Nobel laureate: Brain still a mystery

BY JENNIFER EVANS
Rice News staff

Understanding brain operation “is a fascinating problem” to French scientist Pierre-Gilles de Gennes, one that he predicts will be the challenge of the century. Despite the incredible advances in scientists’ understanding of brain function, “there are many more mysteries than solutions,” he said. The Nobel Prize-winning physicist made no suggestion that he has the answers in his Oct. 9 lecture, “The Nature of Memory Objects,” the first in of the 2006-2007 President’s Lecture Series. In fact, he began with a caveat: “What I will describe to you is very naïve; take it with a huge grain of salt.”

Describing himself as “an old student,” de Gennes noted he is just learning about the brain. “I have been learning for something like three years, so I am still an undergraduate in brain work,” he said.

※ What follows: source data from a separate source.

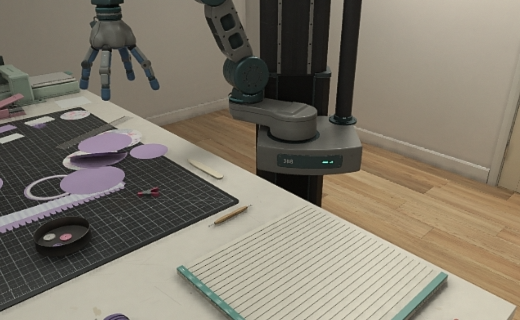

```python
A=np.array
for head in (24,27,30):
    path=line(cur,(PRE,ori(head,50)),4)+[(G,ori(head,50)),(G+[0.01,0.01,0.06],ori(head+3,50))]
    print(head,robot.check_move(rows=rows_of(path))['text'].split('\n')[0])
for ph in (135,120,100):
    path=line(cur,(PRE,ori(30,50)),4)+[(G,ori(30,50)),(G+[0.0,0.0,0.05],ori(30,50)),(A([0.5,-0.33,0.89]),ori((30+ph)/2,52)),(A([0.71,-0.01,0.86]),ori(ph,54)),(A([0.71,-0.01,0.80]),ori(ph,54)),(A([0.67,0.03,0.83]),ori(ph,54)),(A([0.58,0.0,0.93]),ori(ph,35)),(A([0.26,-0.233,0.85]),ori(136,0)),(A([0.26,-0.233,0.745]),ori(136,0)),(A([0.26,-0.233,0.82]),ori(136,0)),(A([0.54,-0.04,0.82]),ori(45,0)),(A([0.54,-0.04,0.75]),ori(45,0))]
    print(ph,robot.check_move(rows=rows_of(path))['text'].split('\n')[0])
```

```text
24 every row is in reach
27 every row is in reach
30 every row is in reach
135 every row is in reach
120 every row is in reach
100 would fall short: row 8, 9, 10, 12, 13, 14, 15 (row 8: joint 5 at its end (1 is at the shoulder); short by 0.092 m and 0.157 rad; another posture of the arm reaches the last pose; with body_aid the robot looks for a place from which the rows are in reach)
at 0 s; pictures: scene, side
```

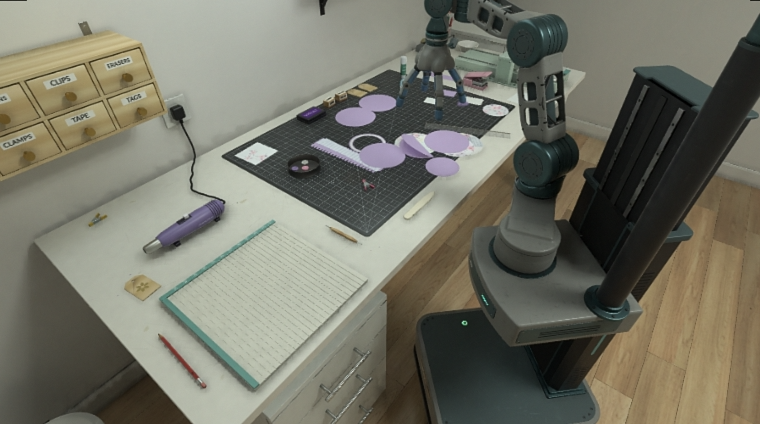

Nonetheless, de Gennes has distinct ideas about memory objects. He explained that some believe that in vertebrates, memories, such as the smell of a rose, are a sort of cloud floating among a community of cells, whereas others think a memory is stored in a single cell.

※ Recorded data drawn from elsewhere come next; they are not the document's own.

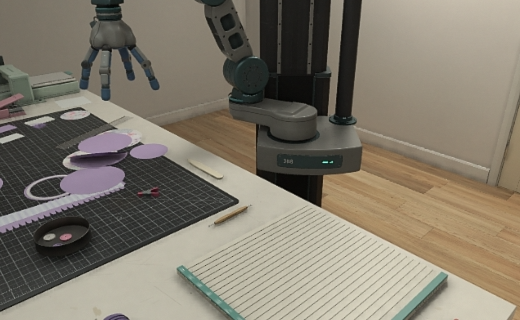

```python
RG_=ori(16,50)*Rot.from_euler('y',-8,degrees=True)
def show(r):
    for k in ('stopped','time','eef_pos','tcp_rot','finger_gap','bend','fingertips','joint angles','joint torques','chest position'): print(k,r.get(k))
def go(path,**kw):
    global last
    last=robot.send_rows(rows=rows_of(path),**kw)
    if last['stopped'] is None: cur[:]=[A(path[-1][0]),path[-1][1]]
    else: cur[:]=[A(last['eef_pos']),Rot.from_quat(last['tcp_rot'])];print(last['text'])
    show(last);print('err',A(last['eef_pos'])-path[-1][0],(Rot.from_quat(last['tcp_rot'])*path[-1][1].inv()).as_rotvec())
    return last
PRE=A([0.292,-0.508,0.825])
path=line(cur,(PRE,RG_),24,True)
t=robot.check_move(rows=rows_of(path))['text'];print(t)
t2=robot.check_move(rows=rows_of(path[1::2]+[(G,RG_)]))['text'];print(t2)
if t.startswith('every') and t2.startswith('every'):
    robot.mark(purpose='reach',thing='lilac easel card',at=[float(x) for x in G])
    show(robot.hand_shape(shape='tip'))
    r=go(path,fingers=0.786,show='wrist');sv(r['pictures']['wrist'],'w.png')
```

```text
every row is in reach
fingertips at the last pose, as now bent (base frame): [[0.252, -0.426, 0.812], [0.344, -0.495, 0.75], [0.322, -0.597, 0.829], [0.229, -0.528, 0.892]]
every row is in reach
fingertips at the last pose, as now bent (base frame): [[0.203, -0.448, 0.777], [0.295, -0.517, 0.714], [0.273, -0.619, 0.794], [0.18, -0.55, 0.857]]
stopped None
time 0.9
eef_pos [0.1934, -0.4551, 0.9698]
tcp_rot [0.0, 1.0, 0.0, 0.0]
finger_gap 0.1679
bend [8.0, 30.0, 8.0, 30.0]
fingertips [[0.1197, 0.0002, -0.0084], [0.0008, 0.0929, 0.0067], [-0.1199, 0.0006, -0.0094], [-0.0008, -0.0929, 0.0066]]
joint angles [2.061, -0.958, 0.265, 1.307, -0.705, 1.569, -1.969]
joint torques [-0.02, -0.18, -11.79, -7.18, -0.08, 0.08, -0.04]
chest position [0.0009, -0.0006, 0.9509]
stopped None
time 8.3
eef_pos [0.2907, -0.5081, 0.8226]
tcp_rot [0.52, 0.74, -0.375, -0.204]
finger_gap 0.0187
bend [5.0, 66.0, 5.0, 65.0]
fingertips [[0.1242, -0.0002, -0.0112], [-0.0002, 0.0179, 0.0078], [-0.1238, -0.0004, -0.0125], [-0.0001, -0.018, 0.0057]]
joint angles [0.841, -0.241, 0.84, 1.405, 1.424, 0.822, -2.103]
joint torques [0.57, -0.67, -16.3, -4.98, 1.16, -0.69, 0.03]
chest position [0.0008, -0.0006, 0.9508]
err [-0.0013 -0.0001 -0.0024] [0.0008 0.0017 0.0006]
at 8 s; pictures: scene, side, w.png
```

De Gennes argued that memory is actually a process relying on a group of cells working together in a communication system that is simultaneously complex and crude and yet “still achieves something as beautiful as a mouse sniffing and recognizing cheese.”

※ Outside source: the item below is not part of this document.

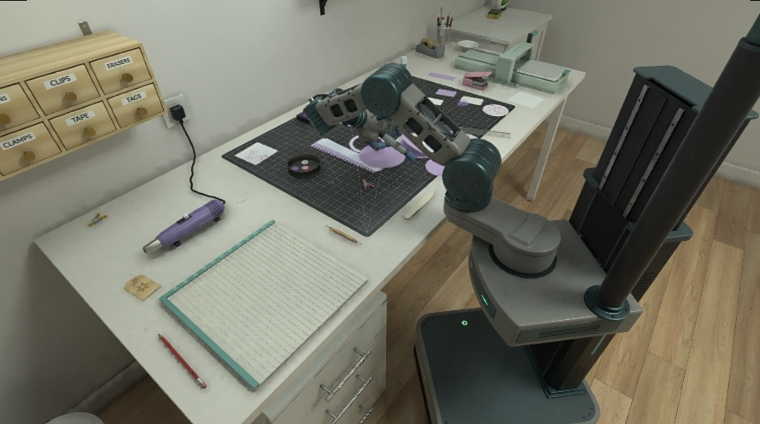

But the question at the root of the memory object, he said, is how does the memory get there to begin with? How does a certain signal get “printed” in our nervous system? If a person memorizes something, the smell of a rose, for instance, how is that memory stored?

The process involves a dance of biology and chemistry. For each of the thousands of “chemical types” — alcohols or keytones, for example — humans have one type of protein detector in their nose to recognize it.

Upon sensing the chemical type, the appropriate detector sends a signal toward a storage area where there are many neurons — probably a million —where the brain can store information.

While one neuron in the storage area receives this input from the nose, it also receives input from neighboring neurons and in turn sends out signals to other parts of the brain.

“Each neuron is coupled to many neighbors,” he said. “This is not like electronics. There is no blueprint for this.”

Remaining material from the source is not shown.